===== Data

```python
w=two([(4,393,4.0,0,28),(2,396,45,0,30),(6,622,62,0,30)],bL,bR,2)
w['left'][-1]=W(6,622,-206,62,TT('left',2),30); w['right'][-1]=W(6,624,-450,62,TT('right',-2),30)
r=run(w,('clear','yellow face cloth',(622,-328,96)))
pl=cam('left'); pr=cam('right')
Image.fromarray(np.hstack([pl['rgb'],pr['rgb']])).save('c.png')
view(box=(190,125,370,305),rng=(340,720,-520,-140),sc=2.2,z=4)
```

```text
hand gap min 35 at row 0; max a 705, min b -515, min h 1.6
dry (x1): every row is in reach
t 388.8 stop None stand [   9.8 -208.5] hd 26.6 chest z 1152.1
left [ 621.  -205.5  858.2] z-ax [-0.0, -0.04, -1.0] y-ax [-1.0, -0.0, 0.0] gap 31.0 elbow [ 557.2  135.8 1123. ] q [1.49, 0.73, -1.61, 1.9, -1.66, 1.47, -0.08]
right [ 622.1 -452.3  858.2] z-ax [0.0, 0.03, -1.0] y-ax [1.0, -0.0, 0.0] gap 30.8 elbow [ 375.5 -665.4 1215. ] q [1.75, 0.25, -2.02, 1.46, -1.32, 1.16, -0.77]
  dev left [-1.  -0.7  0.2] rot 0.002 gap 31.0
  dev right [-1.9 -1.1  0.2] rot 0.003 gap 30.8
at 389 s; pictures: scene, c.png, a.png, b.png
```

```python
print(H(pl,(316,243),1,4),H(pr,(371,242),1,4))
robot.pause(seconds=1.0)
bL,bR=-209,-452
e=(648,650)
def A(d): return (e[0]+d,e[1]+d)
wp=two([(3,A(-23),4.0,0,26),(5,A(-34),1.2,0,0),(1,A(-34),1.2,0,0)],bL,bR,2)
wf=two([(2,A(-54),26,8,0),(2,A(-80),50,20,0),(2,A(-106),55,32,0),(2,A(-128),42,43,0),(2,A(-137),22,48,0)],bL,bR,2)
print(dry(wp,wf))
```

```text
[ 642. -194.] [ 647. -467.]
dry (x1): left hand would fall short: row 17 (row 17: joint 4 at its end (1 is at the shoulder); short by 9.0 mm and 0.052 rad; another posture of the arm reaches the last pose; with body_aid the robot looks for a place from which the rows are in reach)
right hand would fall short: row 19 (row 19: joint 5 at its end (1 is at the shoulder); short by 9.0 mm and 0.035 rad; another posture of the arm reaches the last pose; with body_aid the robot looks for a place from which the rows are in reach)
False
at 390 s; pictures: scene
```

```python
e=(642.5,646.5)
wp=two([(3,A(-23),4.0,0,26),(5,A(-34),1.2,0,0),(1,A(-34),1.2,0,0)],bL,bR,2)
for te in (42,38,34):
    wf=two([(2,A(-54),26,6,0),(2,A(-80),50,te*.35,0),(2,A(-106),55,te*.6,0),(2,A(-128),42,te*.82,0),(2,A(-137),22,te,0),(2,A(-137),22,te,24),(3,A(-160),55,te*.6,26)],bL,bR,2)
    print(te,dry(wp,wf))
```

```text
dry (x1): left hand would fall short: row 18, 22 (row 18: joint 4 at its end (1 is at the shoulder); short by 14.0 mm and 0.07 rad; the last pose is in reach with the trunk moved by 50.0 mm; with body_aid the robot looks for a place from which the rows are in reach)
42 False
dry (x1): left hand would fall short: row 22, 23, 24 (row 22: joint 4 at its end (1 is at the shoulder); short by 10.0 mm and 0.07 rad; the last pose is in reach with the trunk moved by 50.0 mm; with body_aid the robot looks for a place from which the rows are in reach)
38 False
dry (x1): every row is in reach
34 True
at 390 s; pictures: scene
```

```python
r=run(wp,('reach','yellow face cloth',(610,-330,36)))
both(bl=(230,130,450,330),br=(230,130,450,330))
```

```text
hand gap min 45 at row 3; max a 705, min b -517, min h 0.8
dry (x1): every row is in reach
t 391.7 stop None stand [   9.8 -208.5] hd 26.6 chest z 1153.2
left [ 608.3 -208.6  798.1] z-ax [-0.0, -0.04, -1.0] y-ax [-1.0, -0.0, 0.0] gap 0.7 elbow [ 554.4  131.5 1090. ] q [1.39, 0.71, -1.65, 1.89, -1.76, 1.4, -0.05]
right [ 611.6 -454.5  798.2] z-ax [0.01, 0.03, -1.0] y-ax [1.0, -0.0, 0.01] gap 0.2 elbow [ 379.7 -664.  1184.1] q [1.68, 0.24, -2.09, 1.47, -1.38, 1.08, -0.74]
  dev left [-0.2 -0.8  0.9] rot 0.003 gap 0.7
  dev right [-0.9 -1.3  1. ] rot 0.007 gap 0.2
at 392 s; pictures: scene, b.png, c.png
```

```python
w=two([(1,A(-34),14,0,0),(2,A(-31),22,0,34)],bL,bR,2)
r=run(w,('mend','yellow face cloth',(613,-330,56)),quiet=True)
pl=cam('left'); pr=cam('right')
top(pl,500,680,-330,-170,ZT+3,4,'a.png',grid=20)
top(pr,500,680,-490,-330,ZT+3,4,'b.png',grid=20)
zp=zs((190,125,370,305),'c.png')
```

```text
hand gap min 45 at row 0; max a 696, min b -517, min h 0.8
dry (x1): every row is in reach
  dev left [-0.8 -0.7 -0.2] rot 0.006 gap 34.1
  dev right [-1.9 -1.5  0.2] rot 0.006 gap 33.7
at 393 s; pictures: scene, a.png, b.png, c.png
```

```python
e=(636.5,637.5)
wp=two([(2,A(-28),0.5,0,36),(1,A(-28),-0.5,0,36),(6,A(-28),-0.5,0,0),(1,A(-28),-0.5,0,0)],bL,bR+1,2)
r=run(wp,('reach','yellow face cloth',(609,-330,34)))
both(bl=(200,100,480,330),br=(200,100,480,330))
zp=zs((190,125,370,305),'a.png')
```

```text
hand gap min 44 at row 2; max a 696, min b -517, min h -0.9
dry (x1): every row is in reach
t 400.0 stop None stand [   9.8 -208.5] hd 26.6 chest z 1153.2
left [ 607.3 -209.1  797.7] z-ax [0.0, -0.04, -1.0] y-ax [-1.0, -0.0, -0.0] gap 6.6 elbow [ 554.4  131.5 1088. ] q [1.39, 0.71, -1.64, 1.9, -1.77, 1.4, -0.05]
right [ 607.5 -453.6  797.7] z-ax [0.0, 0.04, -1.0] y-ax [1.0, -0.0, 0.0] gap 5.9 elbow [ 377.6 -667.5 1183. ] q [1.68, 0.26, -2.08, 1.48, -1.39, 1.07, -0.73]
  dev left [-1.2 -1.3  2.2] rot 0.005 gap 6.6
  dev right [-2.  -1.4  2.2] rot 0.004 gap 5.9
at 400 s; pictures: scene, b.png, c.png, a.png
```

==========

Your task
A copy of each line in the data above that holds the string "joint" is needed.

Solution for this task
dry (x1): left hand would fall short: row 17 (row 17: joint 4 at its end (1 is at the shoulder); short by 9.0 mm and 0.052 rad; another posture of the arm reaches the last pose; with body_aid the robot looks for a place from which the rows are in reach)
right hand would fall short: row 19 (row 19: joint 5 at its end (1 is at the shoulder); short by 9.0 mm and 0.035 rad; another posture of the arm reaches the last pose; with body_aid the robot looks for a place from which the rows are in reach)
dry (x1): left hand would fall short: row 18, 22 (row 18: joint 4 at its end (1 is at the shoulder); short by 14.0 mm and 0.07 rad; the last pose is in reach with the trunk moved by 50.0 mm; with body_aid the robot looks for a place from which the rows are in reach)
dry (x1): left hand would fall short: row 22, 23, 24 (row 22: joint 4 at its end (1 is at the shoulder); short by 10.0 mm and 0.07 rad; the last pose is in reach with the trunk moved by 50.0 mm; with body_aid the robot looks for a place from which the rows are in reach)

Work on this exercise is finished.